OKULLAR ARASINDAKİ FARKLILIKLAR
Eğitimdeki temel eşitsizlik noktalarından biri de okullar arasındaki eşitsizliklerdir. Özel ve devlet okullarının çocuklara sundukları imkanlar temel eşitsizlik nedenlerini oluştursa da coğrafi etkenlere, ekonomik yetersizliklere ve yanlış politikalara bağlı olarak her devlet okulunda ve bölgede aynı alt yapı imkanının sağlanamaması da eğitimde fırsat eşitliğini baltalayan etkenlerden biridir. İnternetin çekmediği köy ve kasabalarda çocukların kilometrelerce yol yürüyüp dağ tepe gezerek internetin çektiği yerler araması ve büyüklerinden derslerini dinleyebilmek için cep telefonlarını istemeleri bu eşitsizliği gözler önüne sermektedir.

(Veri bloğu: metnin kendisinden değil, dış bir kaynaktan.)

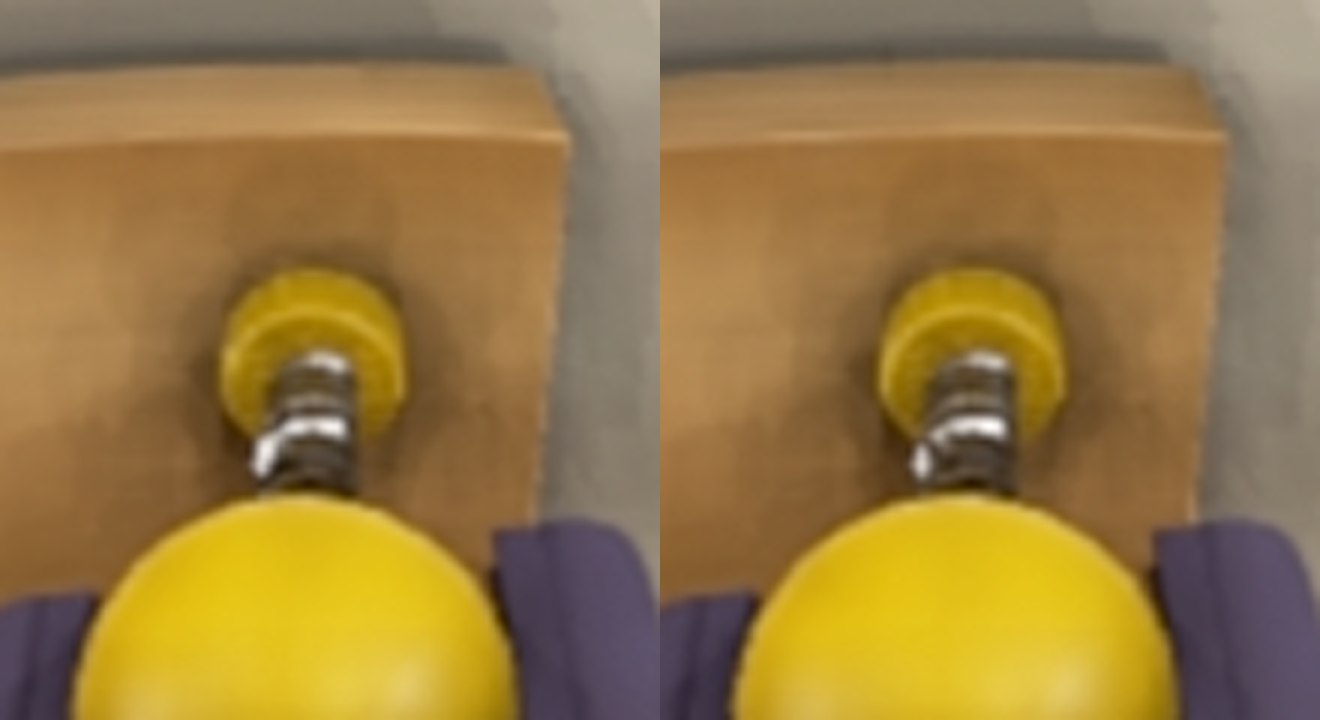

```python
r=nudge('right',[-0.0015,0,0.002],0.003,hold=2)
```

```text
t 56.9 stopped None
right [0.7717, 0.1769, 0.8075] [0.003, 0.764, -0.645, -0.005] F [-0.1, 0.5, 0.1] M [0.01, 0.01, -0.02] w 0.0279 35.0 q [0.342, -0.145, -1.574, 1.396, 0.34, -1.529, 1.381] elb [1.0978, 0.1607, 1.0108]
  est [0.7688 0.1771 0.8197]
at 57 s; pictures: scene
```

Özel okullar öğrencinin edinmesi gereken kazanımlar doğrultusunda birçok imkanı öğrencilere ivedilikle sunarken, devlet okulları Türkiye´nin dört bir yanına eşit bir eğitim imkanı sağlamada zorluk yaşamaktadır. Bu fark uzaktan eğitim sürecinde daha da katlanmıştır. Özel okullar her gün düzenli olarak belirli bir plan çerçevesinde yapılan ders anlatımları, video çekimleri ve kurdukları sıkı kontrol mekanizmasıyla uzaktan eğitim sürecine kısa sürede adapte olabilmiştir. Devlet okulları ise uzun bir süre EBA programının sıkıntılarıyla boğuşmuş ve sık sık kesintiye uğrayarak eğitim verebilmiştir. Sonuç olarak özel okullar eğitime online olarak devam ederken, devlet okullarının büyük çoğunluğunda altyapı olmadığı için eğitimin nasıl ilerleyeceği hâlâ belirsizliğini korumaktadır.
ÇÖZÜM ÖNERİLERİ
- Eğitim finanse edilirken bölgesel farklılıklar göz önünde bulundurulmalıdır.
- Eğitimde eşitliğin sağlanması konusunda daha ciddi, Türkiye´nin koşullarına ve alt yapısına uygun daha kararlı bir siyasi irade oluşturulmalıdır.
- Uzaktan eğitime erişim imkanı bulunmayan öğrencilere valilikler, belediyeler STK´lar ve iş insanlarının da desteğiyle ivedilikle tablet ve bilgisayar yardımı sağlanmalıdır.
- Özellikle hiç vaka bulunmayan kırsal yerleşim yerlerindeki okulların öncelikli olarak açılması sağlanmalıdır.
- Derslik sayısı artırılarak her çocuğun daha nitelikli bir eğitim alması sağlanmalıdır.